Com todo respeito aos céticos, aos hereges, aos invejosos e aos antipatriotas, mas, nos últimos três anos, nada no Brasil é tão bom que não possa melhorar. Após enterrar o desânimo, o mau humor, o rancor e o egoísmo, o brasileiro de fé, da verdade, do trabalho e da paz interior recuperou o otimismo e o sorriso, considerado em qualquer tempo a principal obra de arte da alma. Popularizada pelo Barão de Itararé, a frase “Triste do país e do povo que não têm ideias para mudar” é do século passado, mas parece ter sido cunhada pelo jornalista Apparício Torelly em janeiro de 2023 ou, na melhor das hipóteses, em janeiro de 2026.

A expressão sugere que não existe vergonha no fato de mudar de ideia, reconhecer um erro ou adaptar-se a novas informações ou circunstâncias. A verdadeira tristeza é ficar preso a um pensamento, caminho ou situação que não funciona e não ter capacidade ou criatividade para buscar alternativas. Tudo na vida seria fácil não fossem as dificuldades. Todos com um mínimo de raciocínio e de pudor hão de se lembrar que vivemos dois pares de anos para serem lembrados como os piores de nossas vidas.

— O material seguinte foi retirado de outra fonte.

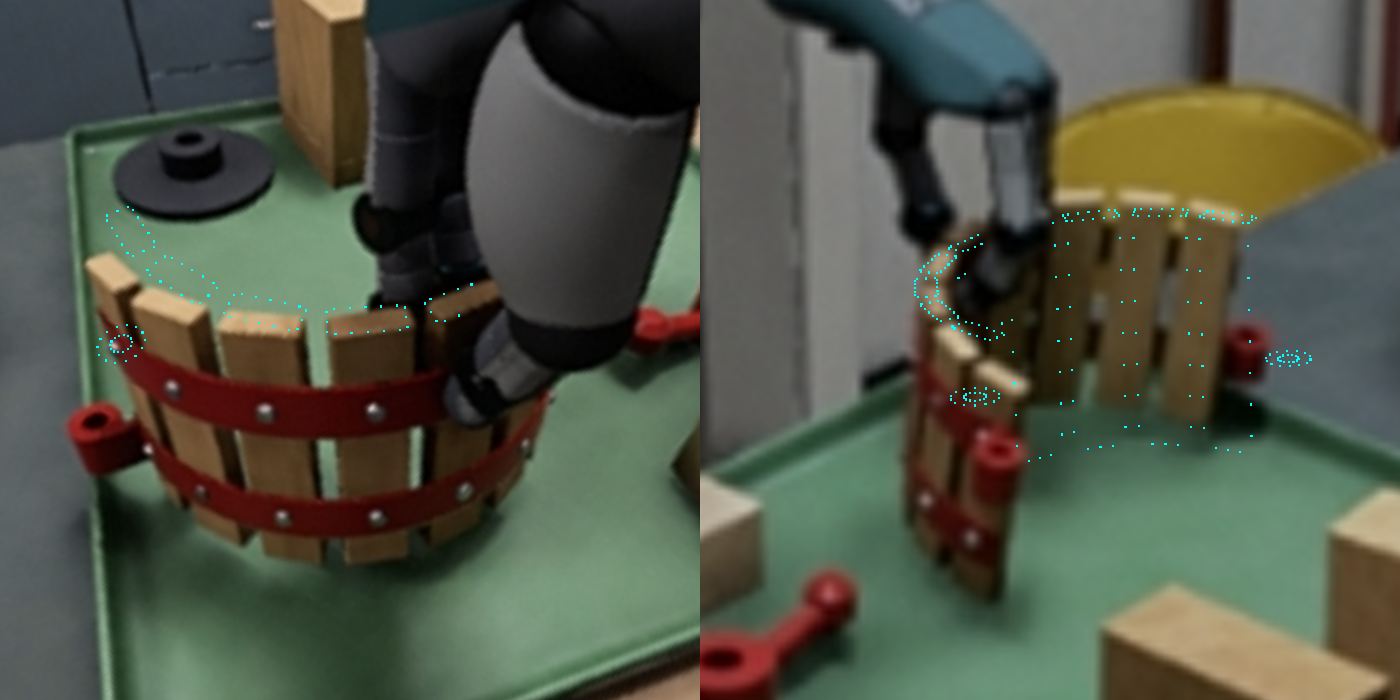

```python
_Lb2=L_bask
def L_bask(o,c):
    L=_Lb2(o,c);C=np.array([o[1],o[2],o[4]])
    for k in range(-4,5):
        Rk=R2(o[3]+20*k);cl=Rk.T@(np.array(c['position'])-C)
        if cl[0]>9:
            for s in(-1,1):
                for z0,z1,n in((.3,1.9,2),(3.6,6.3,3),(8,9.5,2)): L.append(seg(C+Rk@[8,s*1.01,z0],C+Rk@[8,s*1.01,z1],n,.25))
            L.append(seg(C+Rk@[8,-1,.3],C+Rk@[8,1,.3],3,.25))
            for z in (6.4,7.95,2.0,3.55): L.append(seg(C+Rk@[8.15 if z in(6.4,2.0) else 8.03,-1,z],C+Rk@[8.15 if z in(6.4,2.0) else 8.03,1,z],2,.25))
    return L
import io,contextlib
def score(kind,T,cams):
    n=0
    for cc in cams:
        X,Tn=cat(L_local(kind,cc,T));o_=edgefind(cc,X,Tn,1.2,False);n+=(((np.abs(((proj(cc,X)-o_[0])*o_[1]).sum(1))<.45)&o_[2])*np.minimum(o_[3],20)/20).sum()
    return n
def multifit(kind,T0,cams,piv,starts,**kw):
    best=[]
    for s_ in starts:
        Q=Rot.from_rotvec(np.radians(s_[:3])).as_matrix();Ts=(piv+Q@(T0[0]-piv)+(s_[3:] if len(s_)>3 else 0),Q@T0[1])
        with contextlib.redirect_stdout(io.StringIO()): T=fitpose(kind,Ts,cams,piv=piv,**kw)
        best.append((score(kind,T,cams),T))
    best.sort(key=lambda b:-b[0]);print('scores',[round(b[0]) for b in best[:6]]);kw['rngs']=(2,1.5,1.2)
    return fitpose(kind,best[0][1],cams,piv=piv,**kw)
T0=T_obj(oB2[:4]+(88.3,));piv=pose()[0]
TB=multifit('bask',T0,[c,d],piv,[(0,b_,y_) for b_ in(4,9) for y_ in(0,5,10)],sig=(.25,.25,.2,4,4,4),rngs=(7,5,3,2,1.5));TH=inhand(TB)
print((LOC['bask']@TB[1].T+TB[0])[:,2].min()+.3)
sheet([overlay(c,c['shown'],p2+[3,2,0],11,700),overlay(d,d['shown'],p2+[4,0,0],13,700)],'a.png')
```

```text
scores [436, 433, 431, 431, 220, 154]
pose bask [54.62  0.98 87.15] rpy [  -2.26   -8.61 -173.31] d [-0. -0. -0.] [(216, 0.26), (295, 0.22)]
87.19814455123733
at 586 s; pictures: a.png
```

Digo das vidas como referência explícita àqueles que preferem guardar na memória momentos, sentimentos, pessoas, experiências, sensações e aprendizados que geram alegria, saudade ou reflexão. No meu baú de boas lembranças, há o antes e o depois da antiga ditadura e do recente golpismo. Como qualquer brasileiro com ideias para mudar, estou convencido de que correr atrás de maluco é assumir a maluquice congênita. Ideologicamente não mudei, mas, escandalizado com a sandice ideológica de alguns, decidi apostar em quem já teve o caos dentro de si, mas, ainda que tardiamente, percebeu que tem pouco valor tudo aquilo que tem preço.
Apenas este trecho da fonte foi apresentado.